Leadership teams review these drivers regularly to identify which levers need attention and to make specific, measurable adjustments. The tool pulls cash flow out of the finance silo and into the leadership conversation—where it belongs.


How Leaders Show Up Under Pressure:

When leaders avoid cash flow, fear quietly takes over decision‑making. When leaders face it with humility and discipline, stability increases—for everyone. Teams feel safer. Decisions get clearer. Trust grows.


Cash flow doesn’t determine your worth as a leader—but it does reveal your willingness to lead responsibly.


Jesus regularly withdrew to quiet places before making decisions.
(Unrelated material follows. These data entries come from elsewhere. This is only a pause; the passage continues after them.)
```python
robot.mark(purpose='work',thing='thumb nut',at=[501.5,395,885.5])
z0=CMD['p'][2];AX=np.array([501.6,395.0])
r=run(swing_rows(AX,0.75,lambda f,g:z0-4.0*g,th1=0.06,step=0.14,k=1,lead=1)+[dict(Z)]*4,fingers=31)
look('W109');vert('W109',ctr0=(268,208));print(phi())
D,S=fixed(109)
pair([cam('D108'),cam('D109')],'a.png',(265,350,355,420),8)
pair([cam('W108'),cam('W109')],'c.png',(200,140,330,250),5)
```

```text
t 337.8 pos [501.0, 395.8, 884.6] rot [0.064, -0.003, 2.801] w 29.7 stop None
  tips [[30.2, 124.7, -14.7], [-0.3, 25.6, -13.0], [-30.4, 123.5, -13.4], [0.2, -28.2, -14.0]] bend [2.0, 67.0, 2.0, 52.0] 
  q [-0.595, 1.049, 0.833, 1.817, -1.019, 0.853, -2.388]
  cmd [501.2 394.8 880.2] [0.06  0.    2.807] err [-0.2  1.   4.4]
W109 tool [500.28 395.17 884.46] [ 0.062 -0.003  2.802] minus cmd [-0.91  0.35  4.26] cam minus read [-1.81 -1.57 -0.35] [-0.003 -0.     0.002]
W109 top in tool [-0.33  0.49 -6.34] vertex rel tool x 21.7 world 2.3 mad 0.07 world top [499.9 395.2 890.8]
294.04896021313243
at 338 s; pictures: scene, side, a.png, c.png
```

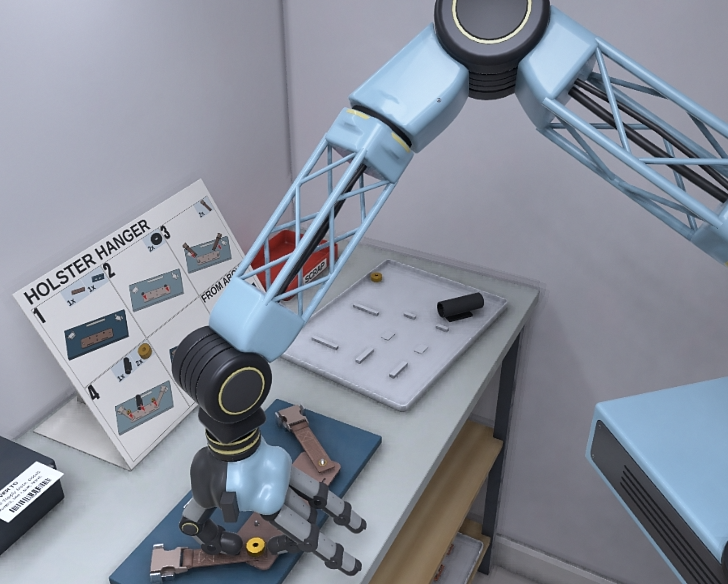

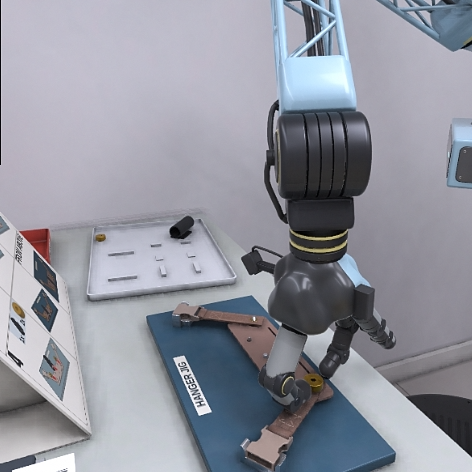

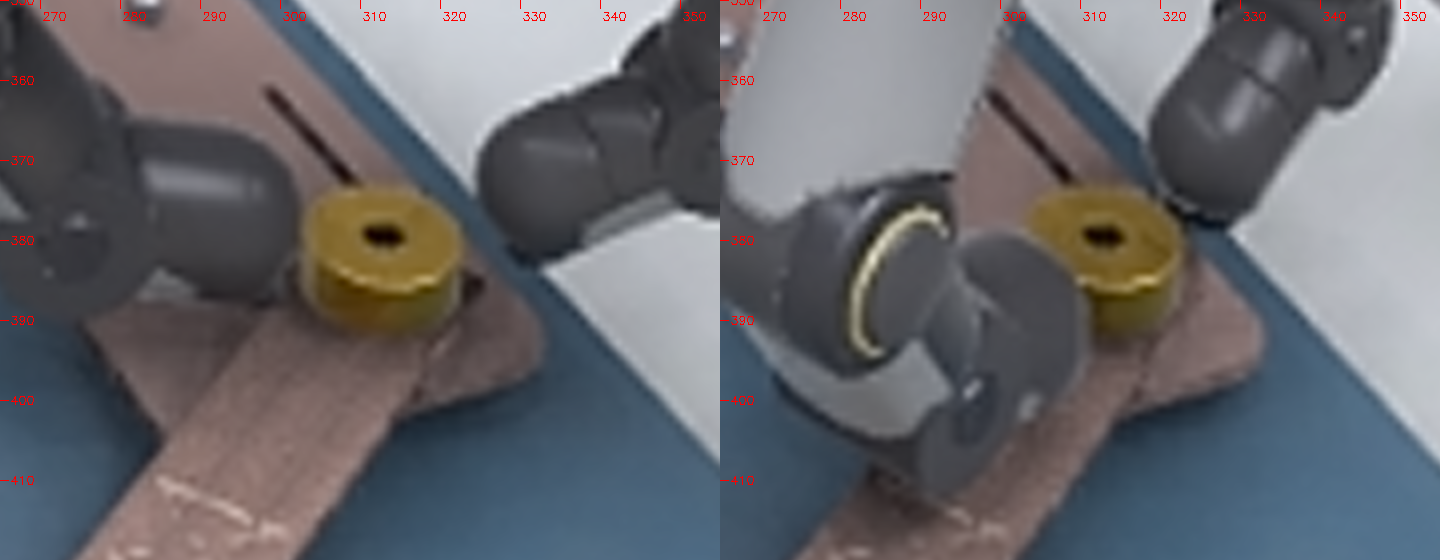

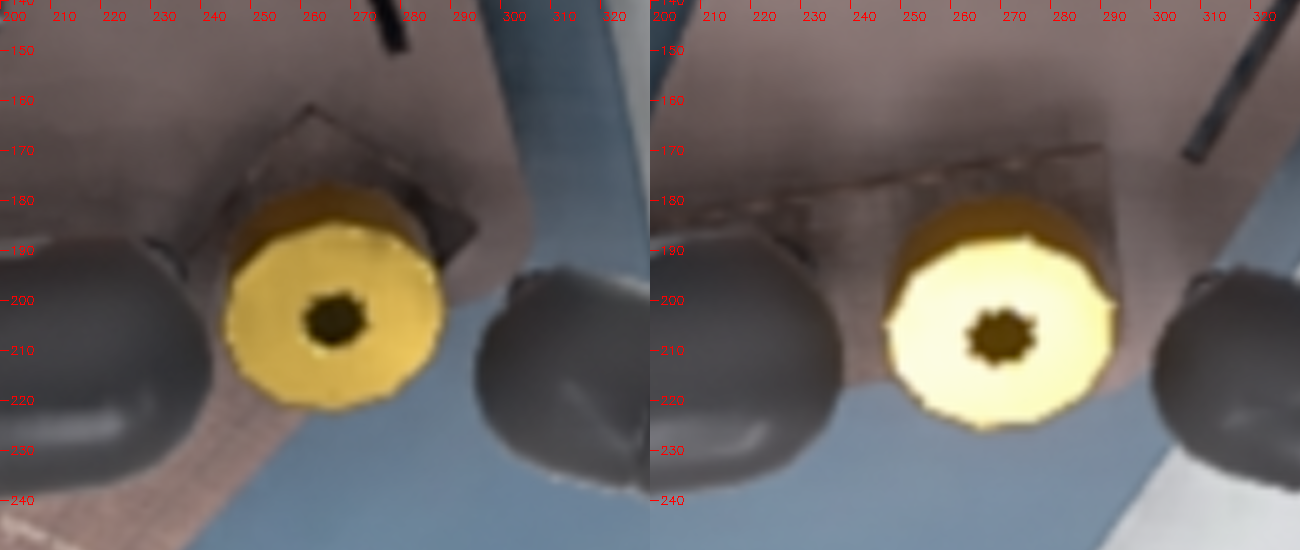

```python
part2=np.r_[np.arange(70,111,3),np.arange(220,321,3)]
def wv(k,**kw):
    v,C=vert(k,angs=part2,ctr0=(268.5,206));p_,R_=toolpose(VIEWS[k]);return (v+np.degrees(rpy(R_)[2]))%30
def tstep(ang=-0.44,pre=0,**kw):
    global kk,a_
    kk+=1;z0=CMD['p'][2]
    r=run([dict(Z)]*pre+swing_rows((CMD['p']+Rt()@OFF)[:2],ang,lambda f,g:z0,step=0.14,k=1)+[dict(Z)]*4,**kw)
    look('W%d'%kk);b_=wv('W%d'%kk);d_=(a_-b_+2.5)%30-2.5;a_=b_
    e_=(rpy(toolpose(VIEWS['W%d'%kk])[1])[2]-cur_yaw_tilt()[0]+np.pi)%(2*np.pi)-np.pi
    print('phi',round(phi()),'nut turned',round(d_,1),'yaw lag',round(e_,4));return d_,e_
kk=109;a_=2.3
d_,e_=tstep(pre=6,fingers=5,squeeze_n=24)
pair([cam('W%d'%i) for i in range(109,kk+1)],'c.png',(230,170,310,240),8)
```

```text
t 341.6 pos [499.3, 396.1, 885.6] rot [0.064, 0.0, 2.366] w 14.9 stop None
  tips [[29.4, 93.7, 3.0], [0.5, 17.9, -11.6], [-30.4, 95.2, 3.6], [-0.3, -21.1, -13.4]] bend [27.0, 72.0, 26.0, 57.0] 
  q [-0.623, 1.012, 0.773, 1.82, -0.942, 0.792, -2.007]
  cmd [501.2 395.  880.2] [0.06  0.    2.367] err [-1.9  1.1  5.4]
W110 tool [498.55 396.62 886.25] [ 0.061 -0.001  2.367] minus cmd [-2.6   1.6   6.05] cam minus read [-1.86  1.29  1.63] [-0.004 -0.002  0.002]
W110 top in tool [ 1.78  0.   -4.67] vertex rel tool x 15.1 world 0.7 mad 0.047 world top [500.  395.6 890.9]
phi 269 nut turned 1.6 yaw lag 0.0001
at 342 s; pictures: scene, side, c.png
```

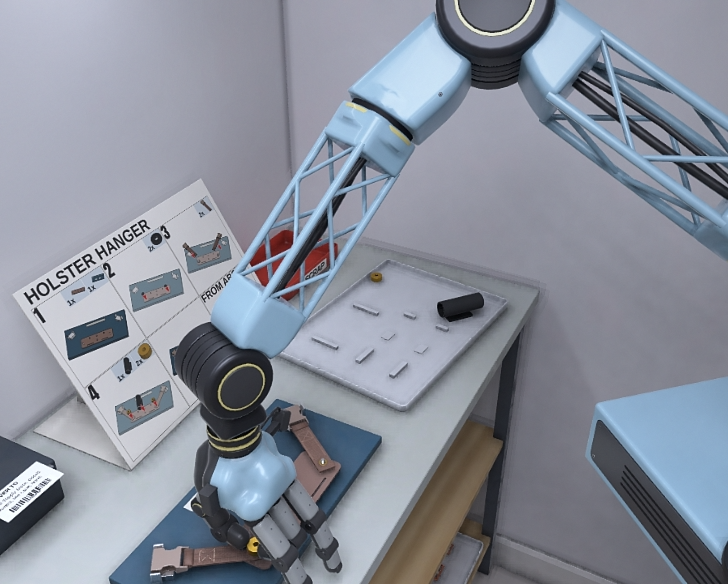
That wasn’t avoidance—it was regulation. He grounded Himself before acting. Healthy cash‑flow leadership follows the same rhythm: pause, face reality, then move forward wisely.
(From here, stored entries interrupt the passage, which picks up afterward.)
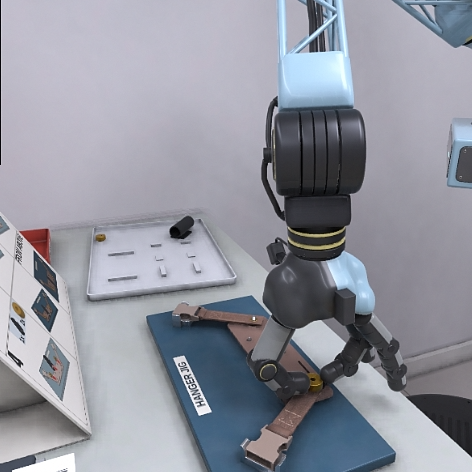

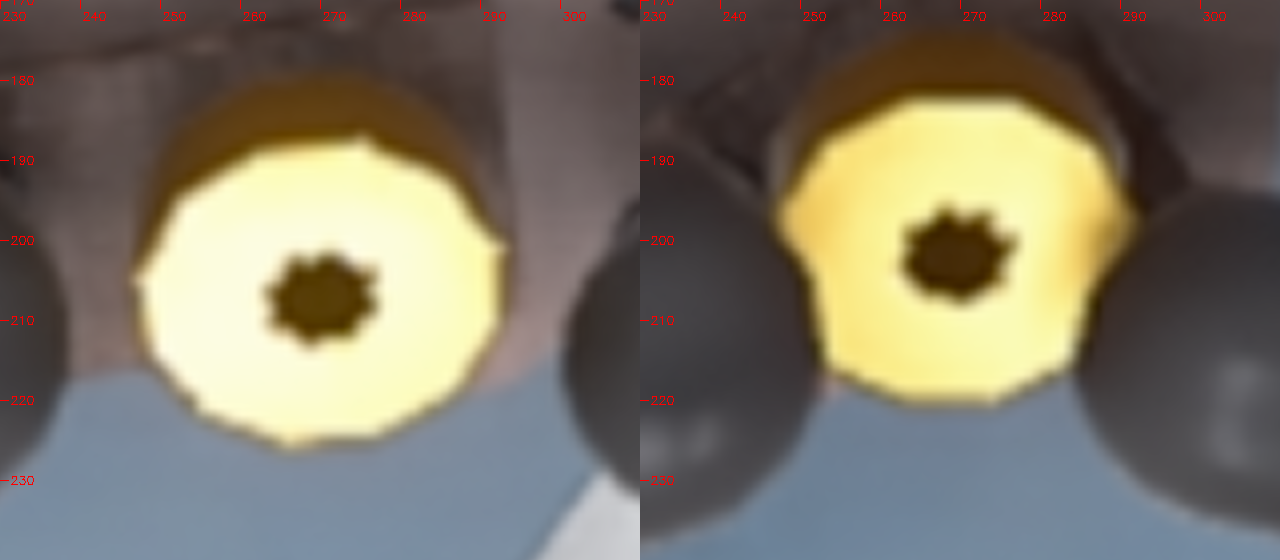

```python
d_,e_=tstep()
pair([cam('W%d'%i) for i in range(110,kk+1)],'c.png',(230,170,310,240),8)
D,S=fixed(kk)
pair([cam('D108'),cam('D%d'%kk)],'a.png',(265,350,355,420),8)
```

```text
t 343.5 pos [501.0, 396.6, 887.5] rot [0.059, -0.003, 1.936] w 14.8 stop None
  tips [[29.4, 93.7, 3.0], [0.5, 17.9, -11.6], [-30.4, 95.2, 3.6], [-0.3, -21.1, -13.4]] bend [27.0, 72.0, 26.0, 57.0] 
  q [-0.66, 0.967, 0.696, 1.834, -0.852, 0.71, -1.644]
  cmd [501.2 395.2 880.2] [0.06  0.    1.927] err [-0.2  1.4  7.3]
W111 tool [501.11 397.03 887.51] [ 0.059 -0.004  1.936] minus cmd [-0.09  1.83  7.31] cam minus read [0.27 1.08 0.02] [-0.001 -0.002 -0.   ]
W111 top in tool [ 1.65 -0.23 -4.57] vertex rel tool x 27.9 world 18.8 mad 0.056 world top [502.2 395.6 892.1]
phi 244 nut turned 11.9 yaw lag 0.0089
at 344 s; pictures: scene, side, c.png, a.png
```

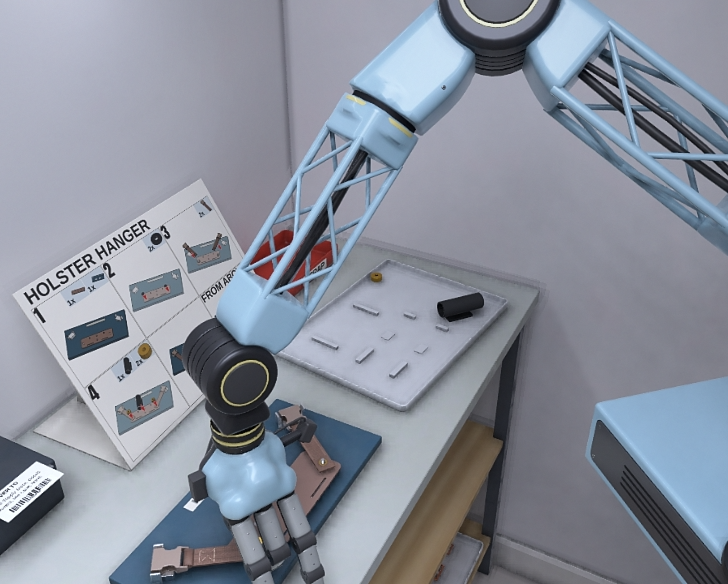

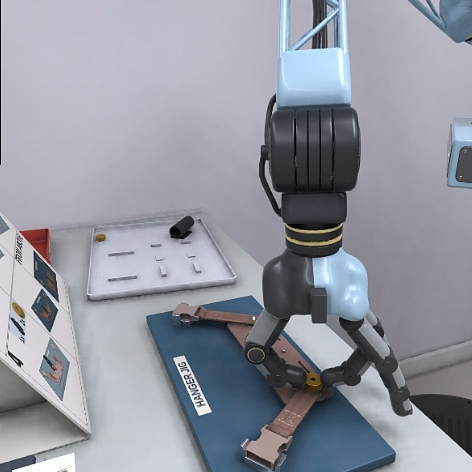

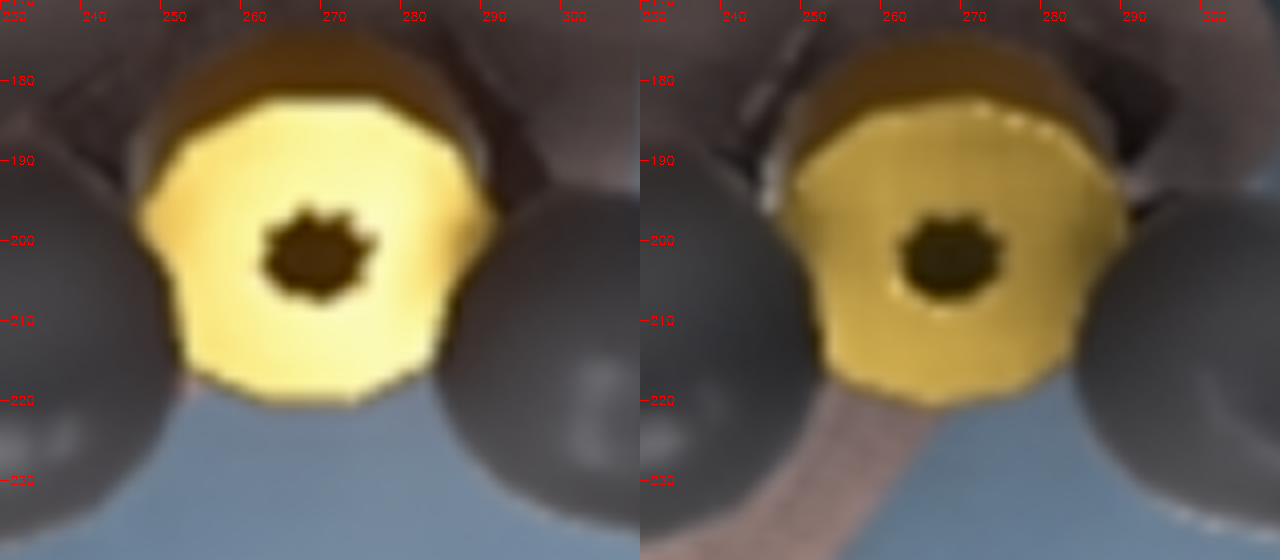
A Daily Way to Stay Grounded:

The Ten‑Minute Cash Check (weekdays):

At the same time each morning, review only:

  • Current cash balance

  • Next 30 days of obligations

  • Top three expected inflows


No problem‑solving. No spreadsheets. Just awareness. This practice trains your nervous system to stay present rather than reactive.


Leading Well at Work and at Home:

When you handle cash flow with clarity and courage, you’re not just protecting a business. You’re protecting yourself and your relationships from chronic stress, teams from whiplash decisions, and your calling from being driven by fear instead of purpose.


If you want to lead well at work, show up fully at home, and steward what you’ve been entrusted with—start by facing the numbers. Calmly. Regularly. Together.


That’s not just good business. It’s faithful leadership.


¹ Karen Berman, Joe Knight, and John Case, HBR Guide to Finance Basics for Managers (Boston: Harvard Business Review Press, 2013), 98.

² Karen Berman and Joe Knight, Financial Intelligence: A Manager’s Guide to Knowing What the Numbers Really Mean, rev. ed. (Boston: Harvard Business Review Press, 2013), 77.